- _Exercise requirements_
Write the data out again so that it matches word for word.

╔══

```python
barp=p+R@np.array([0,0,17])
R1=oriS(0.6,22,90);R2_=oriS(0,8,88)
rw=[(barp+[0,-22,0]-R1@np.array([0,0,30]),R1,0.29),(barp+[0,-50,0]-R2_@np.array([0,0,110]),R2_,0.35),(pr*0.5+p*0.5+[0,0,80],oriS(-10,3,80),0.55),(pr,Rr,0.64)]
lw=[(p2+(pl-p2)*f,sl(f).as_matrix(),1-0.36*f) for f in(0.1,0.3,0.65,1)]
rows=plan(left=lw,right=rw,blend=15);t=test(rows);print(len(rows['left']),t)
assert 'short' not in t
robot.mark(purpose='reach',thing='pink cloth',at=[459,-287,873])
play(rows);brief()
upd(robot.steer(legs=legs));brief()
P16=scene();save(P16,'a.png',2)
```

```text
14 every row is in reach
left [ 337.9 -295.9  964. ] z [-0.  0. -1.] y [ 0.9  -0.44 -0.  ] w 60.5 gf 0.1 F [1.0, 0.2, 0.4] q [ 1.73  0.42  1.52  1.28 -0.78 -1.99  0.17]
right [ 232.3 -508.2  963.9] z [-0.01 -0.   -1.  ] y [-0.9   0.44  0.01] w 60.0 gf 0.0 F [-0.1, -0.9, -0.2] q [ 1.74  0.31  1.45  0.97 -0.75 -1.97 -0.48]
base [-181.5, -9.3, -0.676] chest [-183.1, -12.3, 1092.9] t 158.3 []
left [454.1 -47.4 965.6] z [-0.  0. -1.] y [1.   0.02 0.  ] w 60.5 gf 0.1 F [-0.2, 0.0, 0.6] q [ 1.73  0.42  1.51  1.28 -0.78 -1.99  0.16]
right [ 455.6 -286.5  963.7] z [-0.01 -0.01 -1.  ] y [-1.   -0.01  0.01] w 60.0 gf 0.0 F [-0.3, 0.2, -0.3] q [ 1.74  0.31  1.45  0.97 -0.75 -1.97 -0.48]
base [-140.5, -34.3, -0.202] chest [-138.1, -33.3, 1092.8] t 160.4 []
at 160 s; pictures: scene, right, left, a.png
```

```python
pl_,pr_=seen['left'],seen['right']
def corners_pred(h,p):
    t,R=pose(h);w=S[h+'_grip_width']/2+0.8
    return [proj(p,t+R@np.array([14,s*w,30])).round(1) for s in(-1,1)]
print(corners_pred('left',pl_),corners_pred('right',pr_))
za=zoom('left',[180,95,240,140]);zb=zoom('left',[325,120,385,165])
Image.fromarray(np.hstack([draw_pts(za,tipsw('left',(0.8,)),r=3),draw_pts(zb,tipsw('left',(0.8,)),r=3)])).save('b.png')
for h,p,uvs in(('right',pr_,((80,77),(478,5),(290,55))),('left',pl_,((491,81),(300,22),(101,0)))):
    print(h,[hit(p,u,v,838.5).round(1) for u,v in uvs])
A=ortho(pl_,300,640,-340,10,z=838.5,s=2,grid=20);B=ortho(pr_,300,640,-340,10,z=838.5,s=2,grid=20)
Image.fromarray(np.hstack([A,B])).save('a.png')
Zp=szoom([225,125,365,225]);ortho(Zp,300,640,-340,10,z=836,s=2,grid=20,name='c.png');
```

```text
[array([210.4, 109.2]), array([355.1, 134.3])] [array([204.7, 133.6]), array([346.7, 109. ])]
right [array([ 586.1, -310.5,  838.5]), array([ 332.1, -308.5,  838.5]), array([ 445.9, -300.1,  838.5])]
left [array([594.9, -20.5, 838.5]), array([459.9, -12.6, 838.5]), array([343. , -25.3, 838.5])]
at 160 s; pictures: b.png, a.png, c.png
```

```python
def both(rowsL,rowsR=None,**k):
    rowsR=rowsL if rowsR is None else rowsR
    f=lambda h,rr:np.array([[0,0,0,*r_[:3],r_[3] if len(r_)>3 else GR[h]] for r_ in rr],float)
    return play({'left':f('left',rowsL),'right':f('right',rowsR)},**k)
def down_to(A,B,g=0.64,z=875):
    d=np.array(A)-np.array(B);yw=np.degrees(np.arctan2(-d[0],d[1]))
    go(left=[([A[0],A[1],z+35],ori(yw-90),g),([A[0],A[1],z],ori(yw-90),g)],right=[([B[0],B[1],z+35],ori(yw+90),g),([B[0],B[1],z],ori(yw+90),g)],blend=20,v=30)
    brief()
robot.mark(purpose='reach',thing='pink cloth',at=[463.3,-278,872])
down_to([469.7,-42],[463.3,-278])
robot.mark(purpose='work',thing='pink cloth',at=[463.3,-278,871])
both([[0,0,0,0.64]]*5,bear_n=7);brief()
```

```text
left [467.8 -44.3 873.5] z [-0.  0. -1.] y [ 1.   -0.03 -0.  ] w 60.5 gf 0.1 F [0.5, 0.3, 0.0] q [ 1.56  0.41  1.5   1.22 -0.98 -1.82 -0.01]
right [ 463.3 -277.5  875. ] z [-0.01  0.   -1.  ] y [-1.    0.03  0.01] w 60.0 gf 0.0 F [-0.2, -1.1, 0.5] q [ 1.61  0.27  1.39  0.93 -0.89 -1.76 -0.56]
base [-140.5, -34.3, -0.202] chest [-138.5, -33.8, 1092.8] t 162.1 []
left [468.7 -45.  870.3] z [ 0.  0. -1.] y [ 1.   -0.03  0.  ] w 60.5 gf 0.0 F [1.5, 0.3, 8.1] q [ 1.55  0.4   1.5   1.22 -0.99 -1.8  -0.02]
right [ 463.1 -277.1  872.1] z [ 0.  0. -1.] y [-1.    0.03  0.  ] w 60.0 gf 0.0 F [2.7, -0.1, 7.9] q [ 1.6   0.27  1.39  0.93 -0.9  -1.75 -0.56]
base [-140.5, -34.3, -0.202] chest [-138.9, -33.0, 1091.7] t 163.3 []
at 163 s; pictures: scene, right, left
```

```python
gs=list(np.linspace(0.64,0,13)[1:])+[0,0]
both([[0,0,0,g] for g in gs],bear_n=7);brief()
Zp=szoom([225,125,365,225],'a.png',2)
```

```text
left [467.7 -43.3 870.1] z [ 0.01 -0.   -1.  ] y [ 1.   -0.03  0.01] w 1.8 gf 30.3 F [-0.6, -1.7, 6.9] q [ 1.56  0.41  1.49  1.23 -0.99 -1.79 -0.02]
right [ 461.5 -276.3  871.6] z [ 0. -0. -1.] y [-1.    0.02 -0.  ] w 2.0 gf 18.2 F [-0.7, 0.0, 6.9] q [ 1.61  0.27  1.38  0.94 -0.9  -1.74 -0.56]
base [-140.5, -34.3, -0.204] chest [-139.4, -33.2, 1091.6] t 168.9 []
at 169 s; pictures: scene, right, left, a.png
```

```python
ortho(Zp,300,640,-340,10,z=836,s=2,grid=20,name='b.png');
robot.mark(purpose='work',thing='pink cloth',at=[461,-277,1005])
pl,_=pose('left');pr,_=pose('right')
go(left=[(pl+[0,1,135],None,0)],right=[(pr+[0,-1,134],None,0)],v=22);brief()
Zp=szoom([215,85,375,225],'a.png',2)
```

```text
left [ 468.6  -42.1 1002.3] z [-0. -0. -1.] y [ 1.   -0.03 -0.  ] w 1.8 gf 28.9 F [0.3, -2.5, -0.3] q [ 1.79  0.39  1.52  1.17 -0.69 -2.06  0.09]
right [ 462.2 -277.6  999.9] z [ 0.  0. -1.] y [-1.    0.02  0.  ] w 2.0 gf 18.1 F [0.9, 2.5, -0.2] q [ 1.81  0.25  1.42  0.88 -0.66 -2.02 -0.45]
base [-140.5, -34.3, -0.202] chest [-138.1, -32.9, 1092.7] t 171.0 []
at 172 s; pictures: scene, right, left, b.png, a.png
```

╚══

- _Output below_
```python
barp=p+R@np.array([0,0,17])
R1=oriS(0.6,22,90);R2_=oriS(0,8,88)
rw=[(barp+[0,-22,0]-R1@np.array([0,0,30]),R1,0.29),(barp+[0,-50,0]-R2_@np.array([0,0,110]),R2_,0.35),(pr*0.5+p*0.5+[0,0,80],oriS(-10,3,80),0.55),(pr,Rr,0.64)]
lw=[(p2+(pl-p2)*f,sl(f).as_matrix(),1-0.36*f) for f in(0.1,0.3,0.65,1)]
rows=plan(left=lw,right=rw,blend=15);t=test(rows);print(len(rows['left']),t)
assert 'short' not in t
robot.mark(purpose='reach',thing='pink cloth',at=[459,-287,873])
play(rows);brief()
upd(robot.steer(legs=legs));brief()
P16=scene();save(P16,'a.png',2)
```

```text
14 every row is in reach
left [ 337.9 -295.9  964. ] z [-0.  0. -1.] y [ 0.9  -0.44 -0.  ] w 60.5 gf 0.1 F [1.0, 0.2, 0.4] q [ 1.73  0.42  1.52  1.28 -0.78 -1.99  0.17]
right [ 232.3 -508.2  963.9] z [-0.01 -0.   -1.  ] y [-0.9   0.44  0.01] w 60.0 gf 0.0 F [-0.1, -0.9, -0.2] q [ 1.74  0.31  1.45  0.97 -0.75 -1.97 -0.48]
base [-181.5, -9.3, -0.676] chest [-183.1, -12.3, 1092.9] t 158.3 []
left [454.1 -47.4 965.6] z [-0.  0. -1.] y [1.   0.02 0.  ] w 60.5 gf 0.1 F [-0.2, 0.0, 0.6] q [ 1.73  0.42  1.51  1.28 -0.78 -1.99  0.16]
right [ 455.6 -286.5  963.7] z [-0.01 -0.01 -1.  ] y [-1.   -0.01  0.01] w 60.0 gf 0.0 F [-0.3, 0.2, -0.3] q [ 1.74  0.31  1.45  0.97 -0.75 -1.97 -0.48]
base [-140.5, -34.3, -0.202] chest [-138.1, -33.3, 1092.8] t 160.4 []
at 160 s; pictures: scene, right, left, a.png
```

```python
pl_,pr_=seen['left'],seen['right']
def corners_pred(h,p):
    t,R=pose(h);w=S[h+'_grip_width']/2+0.8
    return [proj(p,t+R@np.array([14,s*w,30])).round(1) for s in(-1,1)]
print(corners_pred('left',pl_),corners_pred('right',pr_))
za=zoom('left',[180,95,240,140]);zb=zoom('left',[325,120,385,165])
Image.fromarray(np.hstack([draw_pts(za,tipsw('left',(0.8,)),r=3),draw_pts(zb,tipsw('left',(0.8,)),r=3)])).save('b.png')
for h,p,uvs in(('right',pr_,((80,77),(478,5),(290,55))),('left',pl_,((491,81),(300,22),(101,0)))):
    print(h,[hit(p,u,v,838.5).round(1) for u,v in uvs])
A=ortho(pl_,300,640,-340,10,z=838.5,s=2,grid=20);B=ortho(pr_,300,640,-340,10,z=838.5,s=2,grid=20)
Image.fromarray(np.hstack([A,B])).save('a.png')
Zp=szoom([225,125,365,225]);ortho(Zp,300,640,-340,10,z=836,s=2,grid=20,name='c.png');
```

```text
[array([210.4, 109.2]), array([355.1, 134.3])] [array([204.7, 133.6]), array([346.7, 109. ])]
right [array([ 586.1, -310.5,  838.5]), array([ 332.1, -308.5,  838.5]), array([ 445.9, -300.1,  838.5])]
left [array([594.9, -20.5, 838.5]), array([459.9, -12.6, 838.5]), array([343. , -25.3, 838.5])]
at 160 s; pictures: b.png, a.png, c.png
```

```python
def both(rowsL,rowsR=None,**k):
    rowsR=rowsL if rowsR is None else rowsR
    f=lambda h,rr:np.array([[0,0,0,*r_[:3],r_[3] if len(r_)>3 else GR[h]] for r_ in rr],float)
    return play({'left':f('left',rowsL),'right':f('right',rowsR)},**k)
def down_to(A,B,g=0.64,z=875):
    d=np.array(A)-np.array(B);yw=np.degrees(np.arctan2(-d[0],d[1]))
    go(left=[([A[0],A[1],z+35],ori(yw-90),g),([A[0],A[1],z],ori(yw-90),g)],right=[([B[0],B[1],z+35],ori(yw+90),g),([B[0],B[1],z],ori(yw+90),g)],blend=20,v=30)
    brief()
robot.mark(purpose='reach',thing='pink cloth',at=[463.3,-278,872])
down_to([469.7,-42],[463.3,-278])
robot.mark(purpose='work',thing='pink cloth',at=[463.3,-278,871])
both([[0,0,0,0.64]]*5,bear_n=7);brief()
```

```text
left [467.8 -44.3 873.5] z [-0.  0. -1.] y [ 1.   -0.03 -0.  ] w 60.5 gf 0.1 F [0.5, 0.3, 0.0] q [ 1.56  0.41  1.5   1.22 -0.98 -1.82 -0.01]
right [ 463.3 -277.5  875. ] z [-0.01  0.   -1.  ] y [-1.    0.03  0.01] w 60.0 gf 0.0 F [-0.2, -1.1, 0.5] q [ 1.61  0.27  1.39  0.93 -0.89 -1.76 -0.56]
base [-140.5, -34.3, -0.202] chest [-138.5, -33.8, 1092.8] t 162.1 []
left [468.7 -45.  870.3] z [ 0.  0. -1.] y [ 1.   -0.03  0.  ] w 60.5 gf 0.0 F [1.5, 0.3, 8.1] q [ 1.55  0.4   1.5   1.22 -0.99 -1.8  -0.02]
right [ 463.1 -277.1  872.1] z [ 0.  0. -1.] y [-1.    0.03  0.  ] w 60.0 gf 0.0 F [2.7, -0.1, 7.9] q [ 1.6   0.27  1.39  0.93 -0.9  -1.75 -0.56]
base [-140.5, -34.3, -0.202] chest [-138.9, -33.0, 1091.7] t 163.3 []
at 163 s; pictures: scene, right, left
```

```python
gs=list(np.linspace(0.64,0,13)[1:])+[0,0]
both([[0,0,0,g] for g in gs],bear_n=7);brief()
Zp=szoom([225,125,365,225],'a.png',2)
```

```text
left [467.7 -43.3 870.1] z [ 0.01 -0.   -1.  ] y [ 1.   -0.03  0.01] w 1.8 gf 30.3 F [-0.6, -1.7, 6.9] q [ 1.56  0.41  1.49  1.23 -0.99 -1.79 -0.02]
right [ 461.5 -276.3  871.6] z [ 0. -0. -1.] y [-1.    0.02 -0.  ] w 2.0 gf 18.2 F [-0.7, 0.0, 6.9] q [ 1.61  0.27  1.38  0.94 -0.9  -1.74 -0.56]
base [-140.5, -34.3, -0.204] chest [-139.4, -33.2, 1091.6] t 168.9 []
at 169 s; pictures: scene, right, left, a.png
```

```python
ortho(Zp,300,640,-340,10,z=836,s=2,grid=20,name='b.png');
robot.mark(purpose='work',thing='pink cloth',at=[461,-277,1005])
pl,_=pose('left');pr,_=pose('right')
go(left=[(pl+[0,1,135],None,0)],right=[(pr+[0,-1,134],None,0)],v=22);brief()
Zp=szoom([215,85,375,225],'a.png',2)
```

```text
left [ 468.6  -42.1 1002.3] z [-0. -0. -1.] y [ 1.   -0.03 -0.  ] w 1.8 gf 28.9 F [0.3, -2.5, -0.3] q [ 1.79  0.39  1.52  1.17 -0.69 -2.06  0.09]
right [ 462.2 -277.6  999.9] z [ 0.  0. -1.] y [-1.    0.02  0.  ] w 2.0 gf 18.1 F [0.9, 2.5, -0.2] q [ 1.81  0.25  1.42  0.88 -0.66 -2.02 -0.45]
base [-140.5, -34.3, -0.202] chest [-138.1, -32.9, 1092.7] t 171.0 []
at 172 s; pictures: scene, right, left, b.png, a.png
```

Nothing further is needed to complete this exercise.